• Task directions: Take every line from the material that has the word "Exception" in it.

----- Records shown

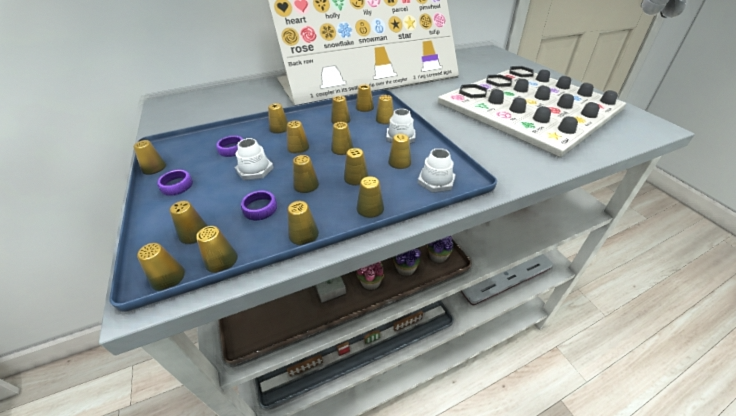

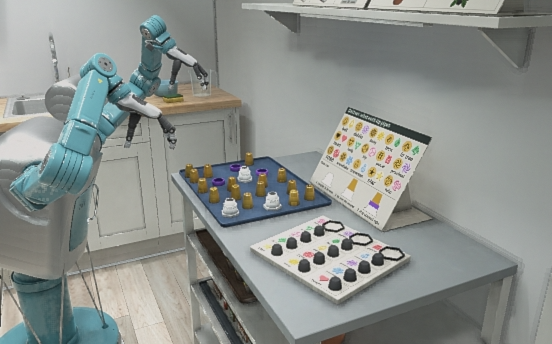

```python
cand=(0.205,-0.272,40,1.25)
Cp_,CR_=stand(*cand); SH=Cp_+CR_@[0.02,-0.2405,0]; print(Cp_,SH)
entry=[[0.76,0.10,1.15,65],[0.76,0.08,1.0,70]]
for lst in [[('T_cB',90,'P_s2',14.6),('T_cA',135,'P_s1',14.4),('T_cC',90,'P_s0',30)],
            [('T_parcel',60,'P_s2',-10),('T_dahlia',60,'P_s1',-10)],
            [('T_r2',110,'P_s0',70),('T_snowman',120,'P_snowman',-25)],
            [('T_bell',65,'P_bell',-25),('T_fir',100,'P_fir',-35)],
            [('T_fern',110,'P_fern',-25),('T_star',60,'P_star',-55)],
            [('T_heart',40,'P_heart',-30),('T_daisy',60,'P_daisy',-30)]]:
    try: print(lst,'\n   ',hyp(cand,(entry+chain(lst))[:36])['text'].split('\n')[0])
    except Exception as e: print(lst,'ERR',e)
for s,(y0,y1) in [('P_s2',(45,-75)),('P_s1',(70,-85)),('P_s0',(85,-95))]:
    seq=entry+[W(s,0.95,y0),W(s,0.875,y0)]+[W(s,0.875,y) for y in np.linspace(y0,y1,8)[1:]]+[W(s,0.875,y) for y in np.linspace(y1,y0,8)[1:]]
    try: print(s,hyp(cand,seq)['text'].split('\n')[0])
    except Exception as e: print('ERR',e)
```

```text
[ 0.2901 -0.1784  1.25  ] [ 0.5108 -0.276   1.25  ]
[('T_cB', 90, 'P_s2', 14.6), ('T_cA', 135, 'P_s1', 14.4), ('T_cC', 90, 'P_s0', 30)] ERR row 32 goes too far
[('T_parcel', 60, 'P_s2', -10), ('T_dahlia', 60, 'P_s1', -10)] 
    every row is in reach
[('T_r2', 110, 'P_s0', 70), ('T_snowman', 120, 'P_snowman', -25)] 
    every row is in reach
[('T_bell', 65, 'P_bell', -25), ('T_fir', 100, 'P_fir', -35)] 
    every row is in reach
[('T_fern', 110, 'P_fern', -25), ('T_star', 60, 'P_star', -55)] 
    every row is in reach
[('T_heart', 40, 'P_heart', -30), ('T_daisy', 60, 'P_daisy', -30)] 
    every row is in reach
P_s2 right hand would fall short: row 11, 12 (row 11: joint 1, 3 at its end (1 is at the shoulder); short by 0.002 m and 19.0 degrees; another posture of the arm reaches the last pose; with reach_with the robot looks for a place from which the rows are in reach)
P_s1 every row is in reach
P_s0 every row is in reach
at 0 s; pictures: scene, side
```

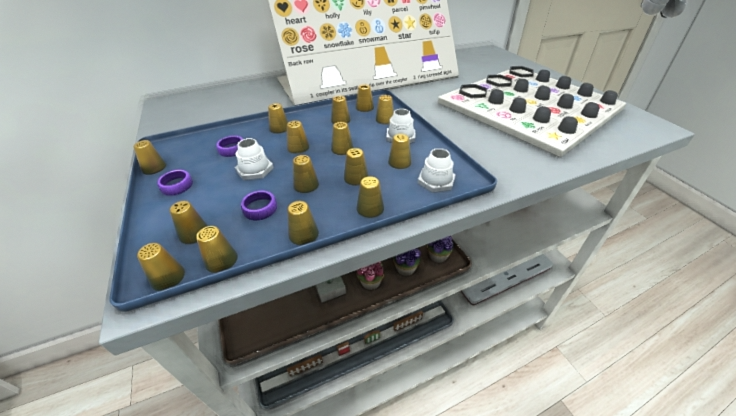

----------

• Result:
    except Exception as e: print(lst,'ERR',e)
    except Exception as e: print('ERR',e)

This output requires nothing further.